Congrats, major props and etc.
Go's to show what 99% perspiration and a little understated inspiration can achieve.
I like the metaphor of samizdats for blogs because they make benefit the glorious nation of Blogistan and throw all the inbeds and political hacks down the well. Power to the people back home.

Posted by: professor rat on March 19, 2007 at 10:54 AM | PERMALINK

Simple answers to simple questions:

Because bloggers aren't part of the corporate machine, which predominantly does the GOP's bidding.

Posted by: gex on March 19, 2007 at 12:45 PM | PERMALINK

"That combination might be appealing in a prostitute..."

Posted by: serial catowner on March 18, 2007 at 4:46 PM

Perhaps S.C. meant "That combination might make for success in career prostitution..."

Posted by: dzman49 on March 19, 2007 at 3:17 PM | PERMALINK

BTW:

Blogs are to the MSM what Punk rock was to arena rock in the '70's.

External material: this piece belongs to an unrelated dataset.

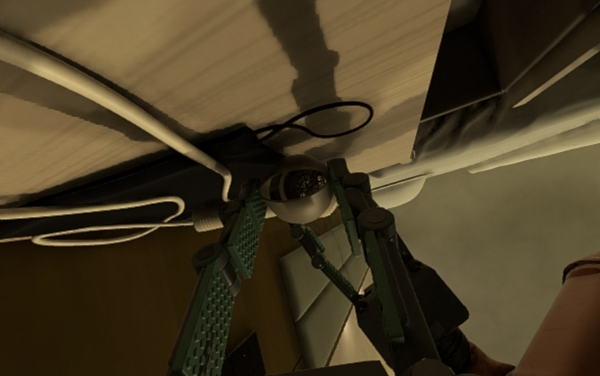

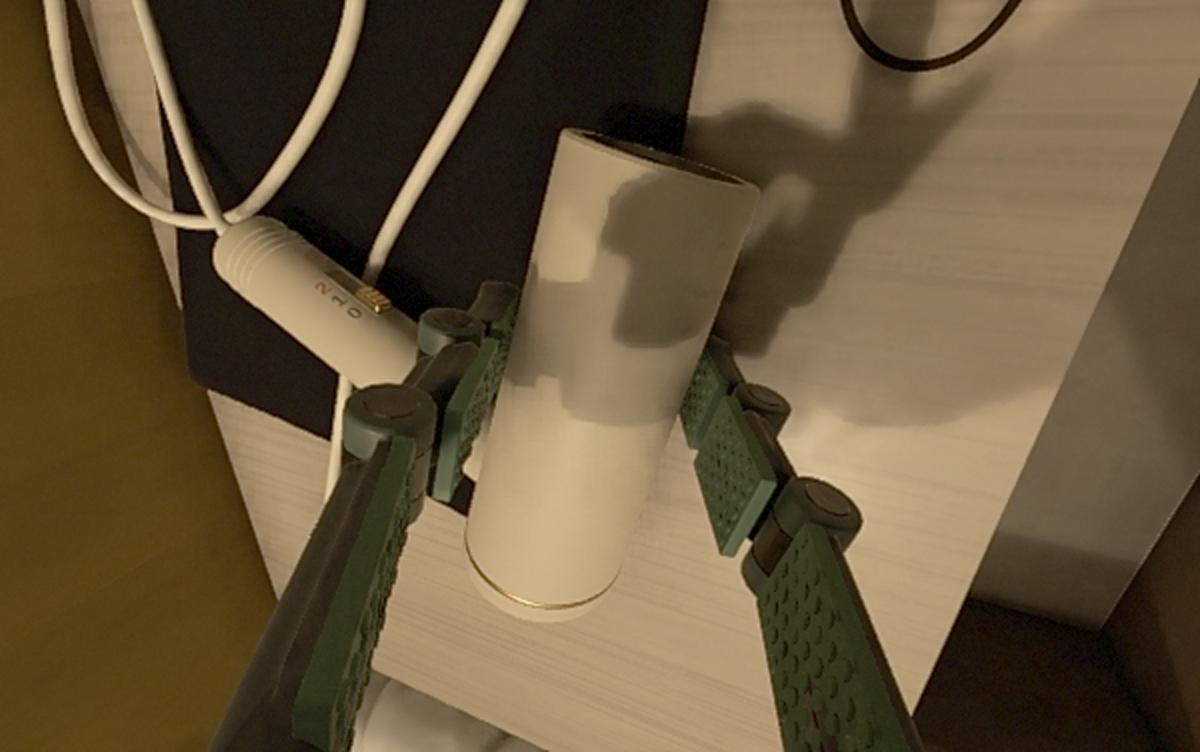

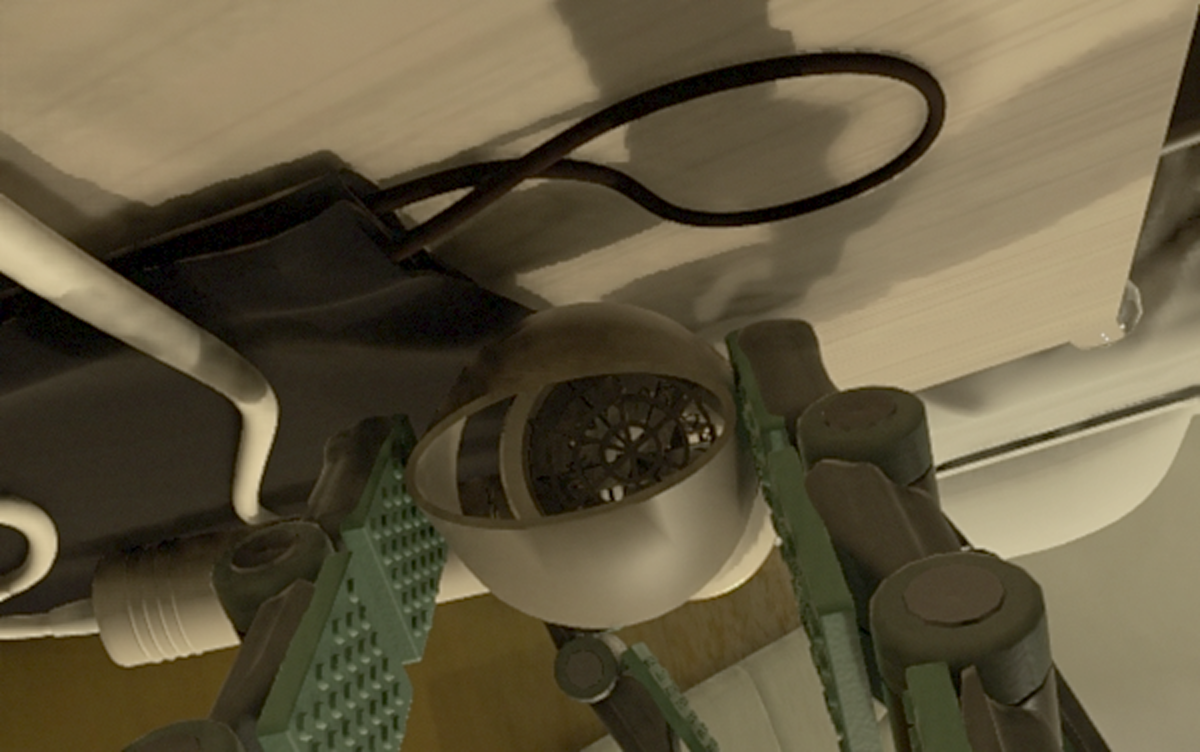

It's true whether or not you're a fan of arena rock or punk rock.

Posted by: dzman49 on March 19, 2007 at 3:22 PM | PERMALINK

"[I]t was the MSM that did most of the primary reporting but the blogosphere that showed the better news judgment."

The great thing about the NY Times and the Washington Post is that you never know on which page you may find a page one story.

Posted by: nemo on March 19, 2007 at 7:25 PM | PERMALINK

Mainstream Corporate Media tends to be influenced by, uh, corporations--and corporations tend Republican? Too many reasons to mollycoddle the powers that be, any and all of them.

Posted by: jawbone on March 19, 2007 at 7:39 PM | PERMALINK

I think Josh will not want credit for a "head," but for digging into an important story which needed to be told to the American public. Something some journalists used to do regularly.